Full Moon Bonfire
Thursday, June 28, 2018
Sunset – 8:32 pm
Moonrise – 8:59 pm
High Tide (Rockville) – 9:32 pm
~ Full Strawberry Moon ~
Get an early start to the July 4th celebrations with a beautiful bonfire on the beach with friends and neighbors. The bonfire will be near the end of Boardwalk 1 but the exact location won’t be known until that night when we know where is a safe distance from all Turtle nests. I’m sure there will be a good location somewhere on our growing beach that is near Boardwalk 1. Since it is Turtle Season, the bonfire will be out by 10:00 pm.
To keep things simple, each person brings what you want: food, drinks, chairs and a stick of firewood for a big bonfire. Nothing will be provided but a beautiful beach, a bonfire and, hopefully, a full moon.
Put these dates for the Full Moon Bonfires on your calendar:
- Friday, July 27 (Bonfire to be held Saturday, July 28)
- Sunday, August 26
- Monday, September 24
There’s always plenty of room on the beach for everyone, so invite a friend or bring your house guests.
How the Full Moon got its name.
Per Old Farmers Almanac (https://www.almanac.com/content/full-moon-names):
June: Full Strawberry Moon – The Algonquin tribes knew this Moon as a time to gather ripening strawberries. It is also known as the Rose Moon and the Hot Moon.

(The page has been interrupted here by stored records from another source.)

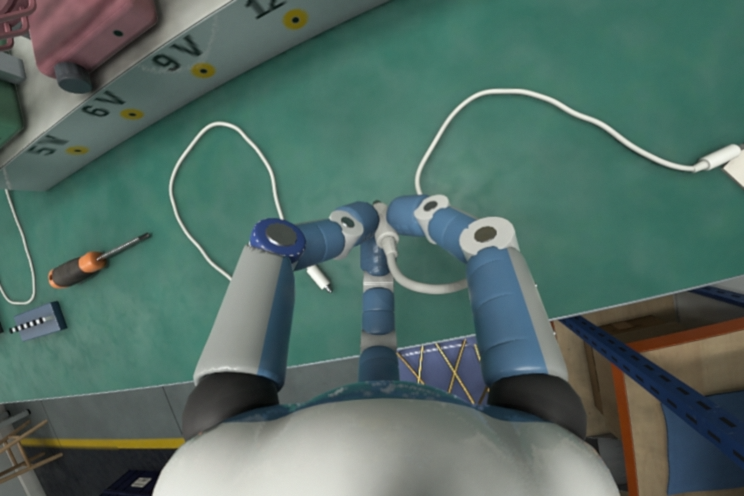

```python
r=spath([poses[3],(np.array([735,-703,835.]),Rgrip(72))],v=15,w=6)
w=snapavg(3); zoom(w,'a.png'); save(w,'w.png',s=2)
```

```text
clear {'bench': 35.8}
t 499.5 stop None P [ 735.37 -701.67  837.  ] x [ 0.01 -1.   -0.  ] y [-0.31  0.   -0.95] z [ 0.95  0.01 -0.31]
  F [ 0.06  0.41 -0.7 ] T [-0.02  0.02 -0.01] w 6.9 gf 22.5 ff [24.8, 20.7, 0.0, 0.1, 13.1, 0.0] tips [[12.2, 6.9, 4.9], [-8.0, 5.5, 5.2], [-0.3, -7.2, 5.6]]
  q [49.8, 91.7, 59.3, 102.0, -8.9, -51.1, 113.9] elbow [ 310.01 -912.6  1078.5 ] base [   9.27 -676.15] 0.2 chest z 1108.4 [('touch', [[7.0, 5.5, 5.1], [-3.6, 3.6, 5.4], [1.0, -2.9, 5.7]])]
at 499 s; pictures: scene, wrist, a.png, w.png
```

I found another web site (http://newsclipper.hubpages.com/hub/The-Moon-Facts-Trivia-and-Folklore) This site also says the Cherokee Indians called it the Green Corn Moon and the English Medieval name was Dyan Moon.
I recently received an email from Coastal Expeditions that included this interesting description of June full moon names….”The June full moon is most often called the Strawberry Moon because it signaled to Algonquin Native Americans that strawberries were ready to be harvested. Other names for this moon are the Rose Moon (in Europe), the Honey Moon and the Hot Moon. In the Lowcountry, the Hot Moon may be the best name, but we particularly like Honey Moon. The June full moon hangs really low in the sky, just above the horizon. As you look through the heavy, humid air at its sunken position, this moon takes on a characteristic amber hue, hence the Honey Moon or Mead Moon.”